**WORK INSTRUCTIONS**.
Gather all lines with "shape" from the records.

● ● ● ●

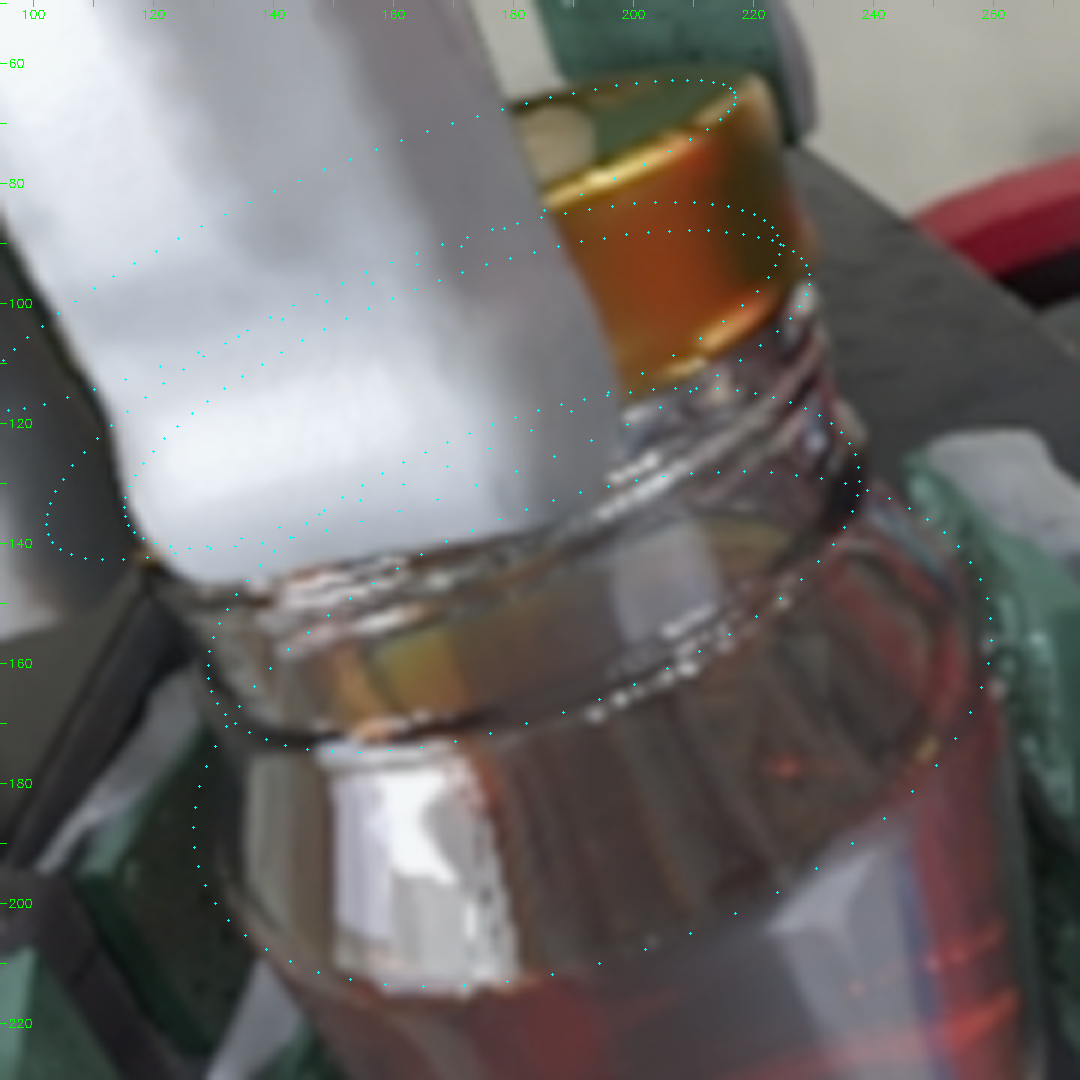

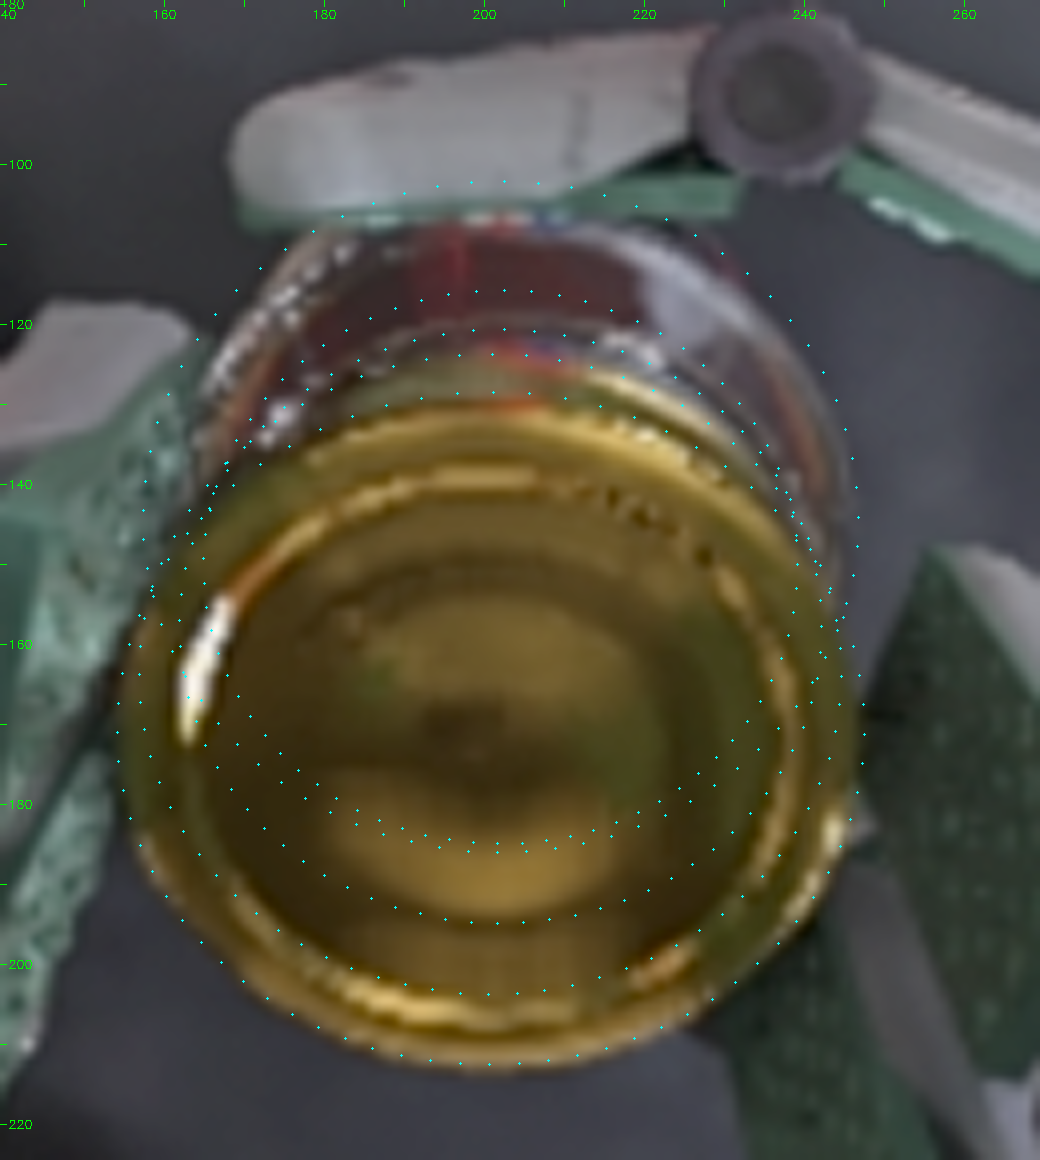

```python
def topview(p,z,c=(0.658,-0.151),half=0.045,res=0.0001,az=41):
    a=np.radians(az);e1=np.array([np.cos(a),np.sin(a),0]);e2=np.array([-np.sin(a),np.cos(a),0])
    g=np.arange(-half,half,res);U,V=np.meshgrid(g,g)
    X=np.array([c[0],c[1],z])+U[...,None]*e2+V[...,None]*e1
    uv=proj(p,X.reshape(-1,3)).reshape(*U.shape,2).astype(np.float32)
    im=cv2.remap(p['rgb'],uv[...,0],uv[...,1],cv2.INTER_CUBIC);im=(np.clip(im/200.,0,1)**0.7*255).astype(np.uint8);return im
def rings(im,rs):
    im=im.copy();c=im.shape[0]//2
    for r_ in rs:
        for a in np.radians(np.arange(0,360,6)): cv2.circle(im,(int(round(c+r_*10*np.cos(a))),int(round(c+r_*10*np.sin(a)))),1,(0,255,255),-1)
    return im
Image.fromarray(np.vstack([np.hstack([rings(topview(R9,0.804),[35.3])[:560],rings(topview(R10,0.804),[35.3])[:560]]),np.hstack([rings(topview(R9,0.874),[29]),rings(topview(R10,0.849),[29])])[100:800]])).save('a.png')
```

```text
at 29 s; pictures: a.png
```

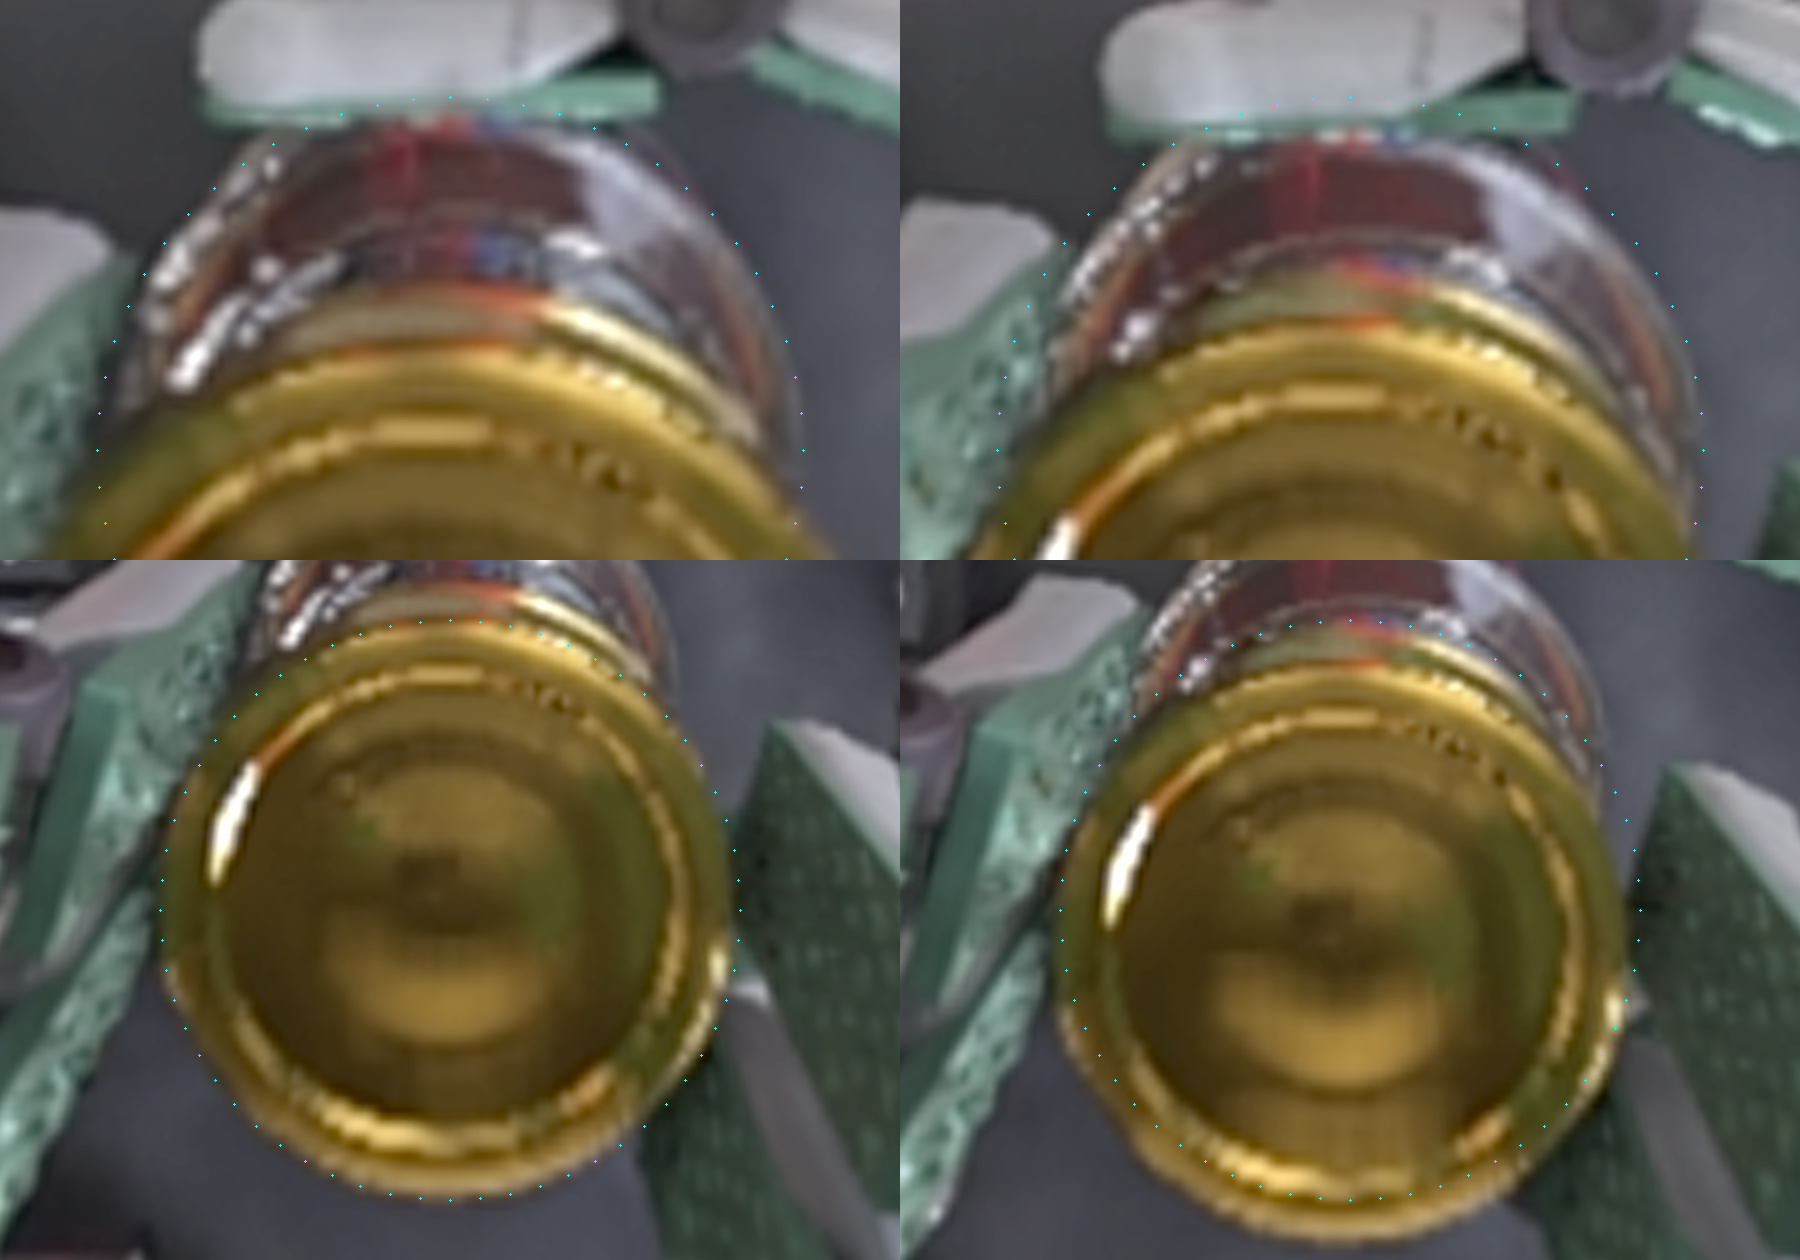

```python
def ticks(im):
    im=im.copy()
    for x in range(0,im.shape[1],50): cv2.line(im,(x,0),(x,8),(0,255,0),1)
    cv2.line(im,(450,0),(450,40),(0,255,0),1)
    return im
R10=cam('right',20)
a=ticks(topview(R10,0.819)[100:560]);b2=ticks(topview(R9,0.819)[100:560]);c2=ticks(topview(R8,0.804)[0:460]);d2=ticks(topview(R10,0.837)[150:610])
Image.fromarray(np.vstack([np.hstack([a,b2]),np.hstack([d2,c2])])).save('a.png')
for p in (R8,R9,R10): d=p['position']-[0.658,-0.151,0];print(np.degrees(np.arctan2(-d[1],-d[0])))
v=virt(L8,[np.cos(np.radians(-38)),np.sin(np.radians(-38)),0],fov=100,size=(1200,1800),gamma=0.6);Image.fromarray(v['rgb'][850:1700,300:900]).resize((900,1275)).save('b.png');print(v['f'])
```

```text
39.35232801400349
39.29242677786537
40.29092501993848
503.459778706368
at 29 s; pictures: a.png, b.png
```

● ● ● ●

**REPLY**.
    uv=proj(p,X.reshape(-1,3)).reshape(*U.shape,2).astype(np.float32)
    im=im.copy();c=im.shape[0]//2
    for x in range(0,im.shape[1],50): cv2.line(im,(x,0),(x,8),(0,255,0),1)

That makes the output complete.